St Helens History This Week

Bringing History to Life from 50, 100 and 150 Years Ago!

Bringing History to Life from 50, 100 and 150 Years Ago!

150 YEARS AGO THIS WEEK (5th - 11th August 1869)

This week's stories include a case of furious driving in Peasley Cross Lane, the revenge of the Greenbank women, the scathing inquest verdict on the Haydock mining disaster, the boys who ransacked a Peasley Cross house, a Liverpool hoax with a Rainhill connection, how the Rainford district had been filled with swamps and a new church for Ravenhead.
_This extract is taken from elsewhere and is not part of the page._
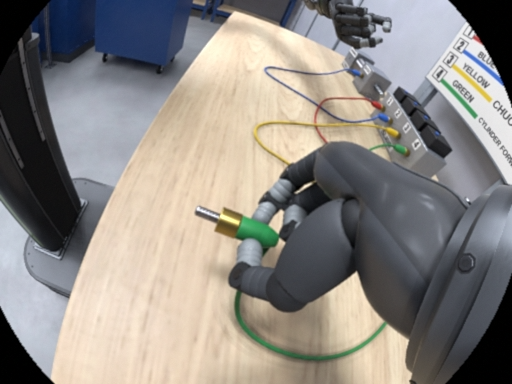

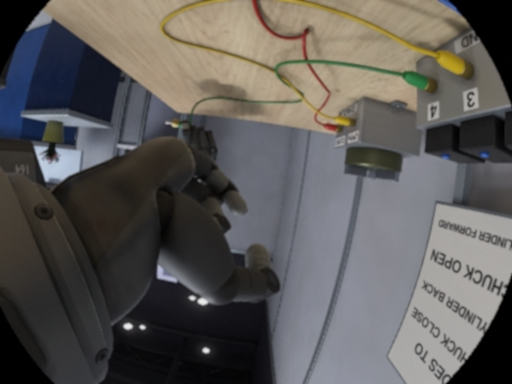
We begin on the 7th when the St Helens Newspaper reported that one battalion of the town's volunteer army had gone to camp. However the 47th Lancashire Rifle Volunteers had not travelled very far to pitch their sixty, four-man tents with their chosen venue being a field at St Helens Junction.
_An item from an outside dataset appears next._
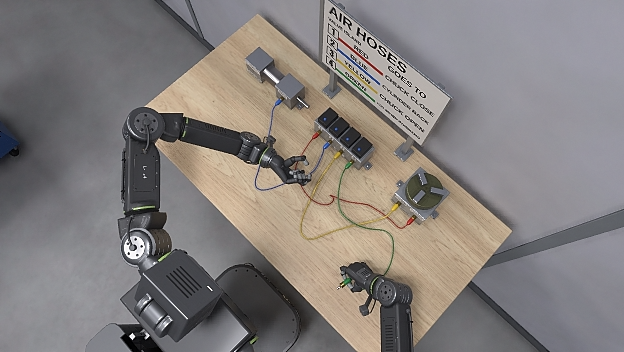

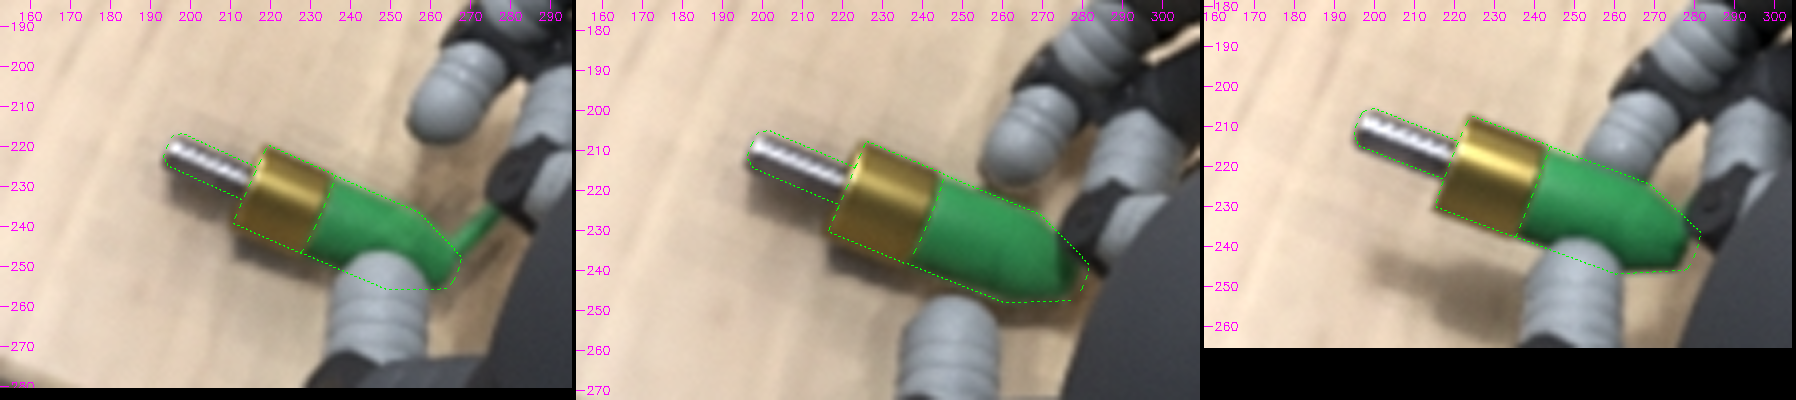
Having only been formed eight years earlier the part-timers were experimenting with new ideas, one of which was to set up a camp for several weeks during the summer. The men would still go to work in the morning but spend the evenings with their fellow soldiers for what could be a period of several weeks. Just what their wives thought of this arrangement wasn't recorded!

There was grinding poverty for many but all sorts of male organisations and societies were able to enjoy slap up meals. During the evening of the 7th more than 100 members of the Joiners Society of St Helens held their 36th annual dinner at the White Lion in Church Street (on the corner of Hall Street). These events always had lots of "loyal and patriotic toasts" and glasses were invariably raised to "the town and trade of St. Helens".
Peasley Cross Lane
Robert Duncan appeared in the St Helens Petty Sessions on the 9th charged with furious driving in Peasley Cross Lane (pictured above in flood). Constable Nolan had seen the 31-year-old grocer driving his horse at full speed and continually beating the animal while it was galloping.

Duncan expressed his sorrow at what had happened, telling the Bench that it was 9 o’clock at night and he had been anxious to get to his home in Liverpool Road. However he insisted he had only been travelling at eight miles an hour – although I wonder how he could possibly have known? I didn't think horses had speedometers! Duncan was fined 1 shilling.

Seven lads aged between eight and fifteen were charged with breaking into an unoccupied house in Peasley Cross Lane. The boys had stripped the house of gas piping, five bells and "everything else they could well carry off". A miner called James Greene said one of the boys called Edward Heeney – who appeared to only be nine – had sold him one of the bells for a penny.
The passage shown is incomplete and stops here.